Однако отец все равно купил глаз, не торгуясь (и увековечив имя торговца заплаченной ценой), и водрузил на свой стол. Когда люди приходили к нему, чтобы подписать контракт или дать обязательство, он заставлял их клясться на глазе дракона. Так он давал партнерам понять, что они имеют дело не с каким-то мелким ростовщиком с Куадраццо-Маджи, а с Девоначи ди Регулаи да Навола – и ничто не защитит их, когда он потребует плату за свои обязательства.
У моего отца был драконий глаз.
Которого не было у давно скончавшегося султана из Зурома.
И у короля далекого Шеру.
И у нашего собственного калларино Наволы.

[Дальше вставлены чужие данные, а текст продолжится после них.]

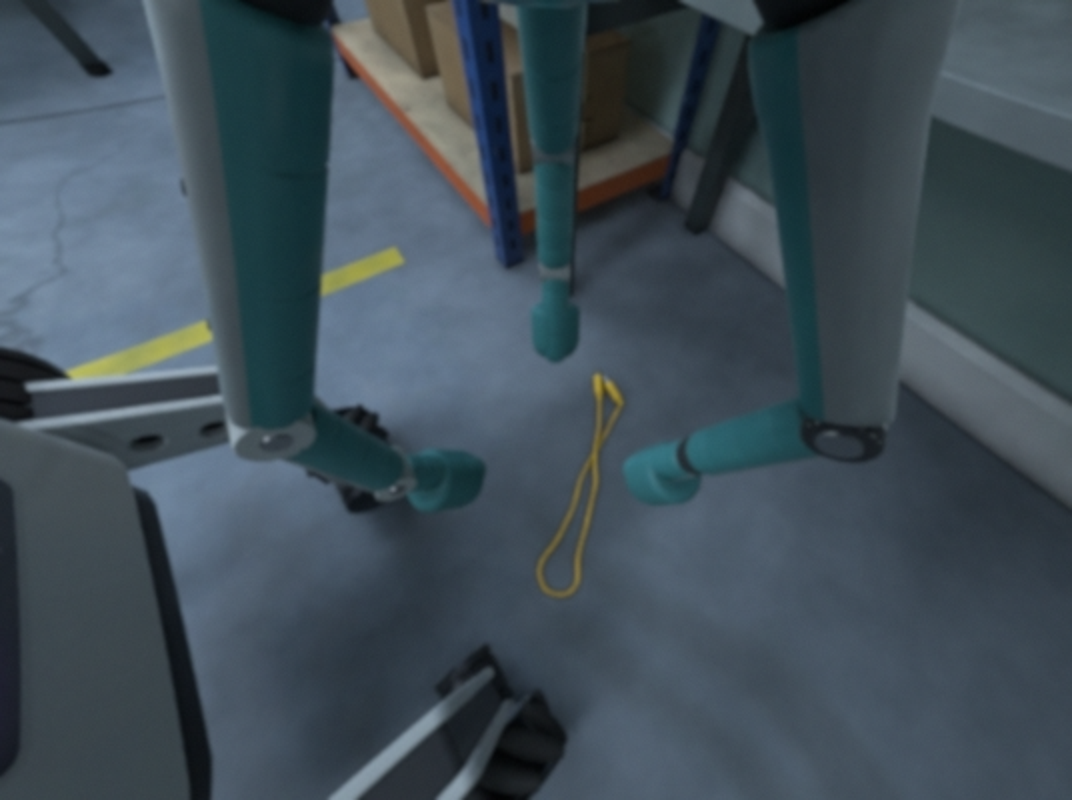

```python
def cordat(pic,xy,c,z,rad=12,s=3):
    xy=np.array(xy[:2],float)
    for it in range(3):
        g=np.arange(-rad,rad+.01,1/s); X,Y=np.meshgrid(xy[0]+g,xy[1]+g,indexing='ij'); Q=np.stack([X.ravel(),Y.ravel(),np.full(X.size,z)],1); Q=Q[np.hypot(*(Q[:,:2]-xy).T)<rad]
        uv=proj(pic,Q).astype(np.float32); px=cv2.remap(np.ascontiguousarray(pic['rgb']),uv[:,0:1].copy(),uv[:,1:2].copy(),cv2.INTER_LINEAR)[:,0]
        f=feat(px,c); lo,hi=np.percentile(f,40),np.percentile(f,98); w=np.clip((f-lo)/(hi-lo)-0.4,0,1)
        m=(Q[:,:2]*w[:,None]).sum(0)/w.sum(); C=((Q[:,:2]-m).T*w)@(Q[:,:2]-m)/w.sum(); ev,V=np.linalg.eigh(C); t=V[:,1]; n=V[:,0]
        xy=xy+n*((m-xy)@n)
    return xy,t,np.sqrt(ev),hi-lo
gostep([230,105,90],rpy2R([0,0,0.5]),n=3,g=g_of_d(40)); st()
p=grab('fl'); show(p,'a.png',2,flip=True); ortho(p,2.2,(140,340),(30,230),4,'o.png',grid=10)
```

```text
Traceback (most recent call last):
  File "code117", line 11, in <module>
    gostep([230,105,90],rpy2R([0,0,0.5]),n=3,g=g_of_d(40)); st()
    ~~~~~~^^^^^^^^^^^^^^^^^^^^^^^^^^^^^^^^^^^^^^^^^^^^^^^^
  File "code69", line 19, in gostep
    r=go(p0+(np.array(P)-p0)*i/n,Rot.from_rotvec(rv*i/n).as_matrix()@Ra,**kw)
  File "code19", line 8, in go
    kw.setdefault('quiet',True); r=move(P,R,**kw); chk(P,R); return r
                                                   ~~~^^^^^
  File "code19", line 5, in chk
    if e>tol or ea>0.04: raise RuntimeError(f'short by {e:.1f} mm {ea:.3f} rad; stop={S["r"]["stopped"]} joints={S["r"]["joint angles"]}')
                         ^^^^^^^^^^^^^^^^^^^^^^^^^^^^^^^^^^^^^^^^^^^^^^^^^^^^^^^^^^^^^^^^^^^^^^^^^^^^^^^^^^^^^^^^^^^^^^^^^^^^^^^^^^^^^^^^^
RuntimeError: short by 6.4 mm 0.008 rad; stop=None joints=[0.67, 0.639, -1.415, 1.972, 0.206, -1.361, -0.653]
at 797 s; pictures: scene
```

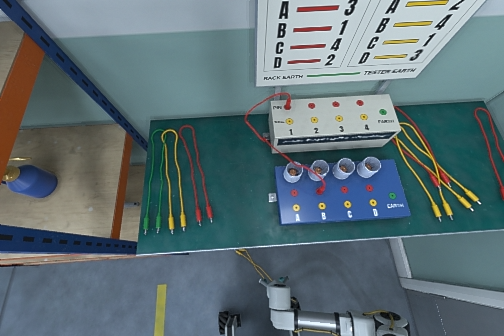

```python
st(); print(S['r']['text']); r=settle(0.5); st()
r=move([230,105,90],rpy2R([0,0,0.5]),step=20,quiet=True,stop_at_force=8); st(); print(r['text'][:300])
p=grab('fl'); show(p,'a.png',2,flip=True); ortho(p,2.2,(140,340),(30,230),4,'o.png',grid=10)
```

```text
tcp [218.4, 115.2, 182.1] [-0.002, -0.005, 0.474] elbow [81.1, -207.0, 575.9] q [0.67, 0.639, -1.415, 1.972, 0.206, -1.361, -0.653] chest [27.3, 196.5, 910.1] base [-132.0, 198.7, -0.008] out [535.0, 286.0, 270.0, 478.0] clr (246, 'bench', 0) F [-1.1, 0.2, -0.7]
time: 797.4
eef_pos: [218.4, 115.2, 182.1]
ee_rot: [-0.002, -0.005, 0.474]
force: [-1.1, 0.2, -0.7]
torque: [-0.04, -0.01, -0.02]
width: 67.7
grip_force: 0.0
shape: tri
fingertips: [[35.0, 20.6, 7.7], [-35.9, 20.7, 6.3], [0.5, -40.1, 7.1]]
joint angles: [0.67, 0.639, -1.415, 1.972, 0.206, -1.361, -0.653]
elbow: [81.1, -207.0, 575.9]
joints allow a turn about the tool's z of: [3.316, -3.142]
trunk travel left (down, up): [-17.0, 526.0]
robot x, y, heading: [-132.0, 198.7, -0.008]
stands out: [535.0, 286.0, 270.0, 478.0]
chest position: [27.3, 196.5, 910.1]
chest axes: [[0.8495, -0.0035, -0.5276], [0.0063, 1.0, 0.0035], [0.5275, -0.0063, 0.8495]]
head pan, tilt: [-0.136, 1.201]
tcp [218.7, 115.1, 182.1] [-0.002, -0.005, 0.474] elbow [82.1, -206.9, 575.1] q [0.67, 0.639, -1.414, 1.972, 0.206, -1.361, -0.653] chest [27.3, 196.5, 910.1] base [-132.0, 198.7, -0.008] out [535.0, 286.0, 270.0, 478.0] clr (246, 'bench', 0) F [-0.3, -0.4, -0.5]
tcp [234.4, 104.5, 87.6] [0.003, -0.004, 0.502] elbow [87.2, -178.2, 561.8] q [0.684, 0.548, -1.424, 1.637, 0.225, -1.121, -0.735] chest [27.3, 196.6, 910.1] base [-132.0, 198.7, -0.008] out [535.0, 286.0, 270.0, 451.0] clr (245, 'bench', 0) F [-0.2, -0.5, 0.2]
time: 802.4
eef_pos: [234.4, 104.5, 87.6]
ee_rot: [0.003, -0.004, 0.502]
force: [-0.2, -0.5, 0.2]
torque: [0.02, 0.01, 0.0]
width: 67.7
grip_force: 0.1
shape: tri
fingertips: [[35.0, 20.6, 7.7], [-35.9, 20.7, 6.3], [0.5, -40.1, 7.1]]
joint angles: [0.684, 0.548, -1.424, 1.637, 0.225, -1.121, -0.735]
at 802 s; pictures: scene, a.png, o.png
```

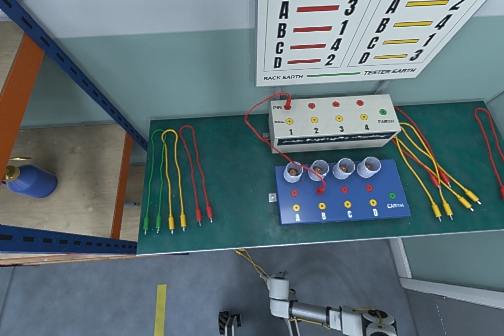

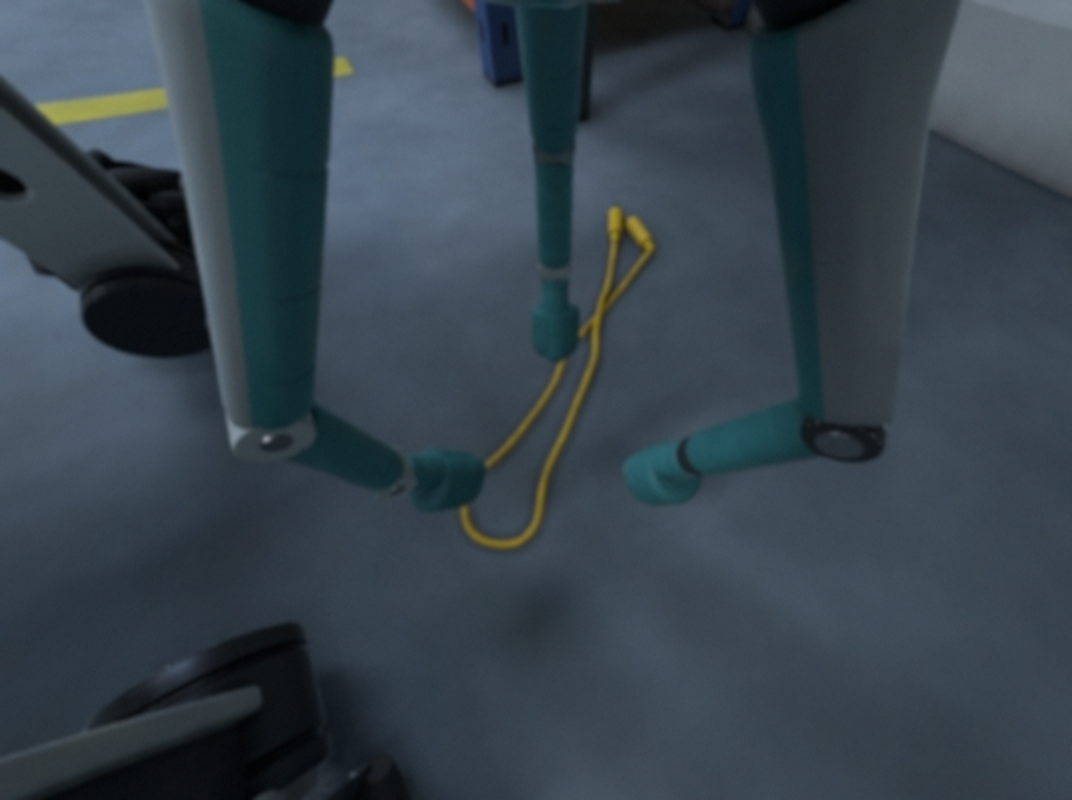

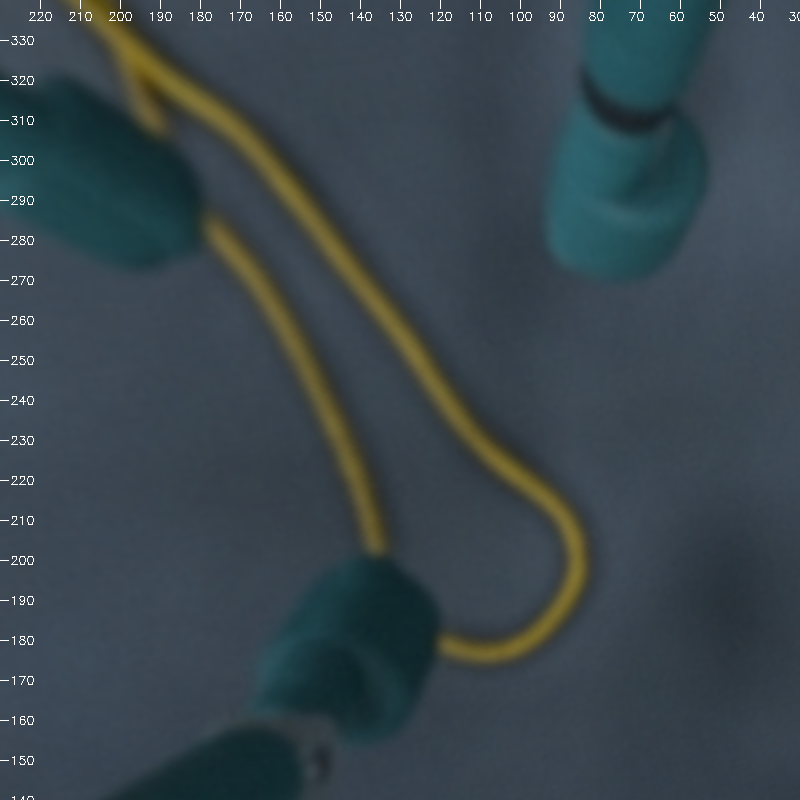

На самом деле никто не мог похвастаться драконьим глазом. Разве что драконьей чешуйкой. Или хотя бы окаменелостью, которую можно было выдать за зуб. Но эта ужасная кристаллическая память о могуществе была чем-то совершенно иным. Похожая на кошачью радужка сохранила оранжевый цвет, хотя поверхность глаза и помутнела. Он источал свет, который не погасила даже смерть.
Когда бы я ни оказывался в отцовской библиотеке, глаз словно следил за мной. Жадно следил всякий раз, когда я входил. Он наводил жуть – но, буду честен перед Амо, он и манил меня.
Когда отца не было, когда он уезжал на очередную встречу с должниками нашей обширной торговой империи, я прокрадывался в библиотеку и смотрел на глаз: на матовый блеск поверхности, на заключенную в кошачьей радужке пламенную ярость. Размером с мою голову, он с бешенством взирал на наши мелкие человеческие дела. На то, как мы покупаем и продаем тюки шерсти чампы и мешки пшеницы.
Он меня пугал.
И притягивал.
И однажды я коснулся его.
Глава 2
Быть может, следует рассказать поподробнее о моем отце и его сфере деятельности. Кем были мы, носившие архиномо Регулаи? Кем были мы, что отец мог позволить себе приобретение такого артефакта?
Имя Регулаи очень старое, оно появилось еще до Амо и со временем стяжало славу. Мои предки видели огромную волну, смывшую тысячи людей, когда Лазурный океан обрушил на нас свой гнев; было это еще в старой империи. Мы пережили чуму Скуро, когда она обрушилась на наши земли, оставив за собой горы трупов, покрытых черными пустулами. Подобно многим наволанцам, мы бежали в горы, когда великая столица Торре-Амо не устояла перед хурами, и Амонская империя разбилась вдребезги, и мелкие герцоги, жрецы и головорезы провозгласили себя правителями, и войны за славу и земли охватили весь Лазурный полуостров.
И подобно многим, когда войны кончились, мы вернулись на берег моря, в нашу возлюбленную Наволу.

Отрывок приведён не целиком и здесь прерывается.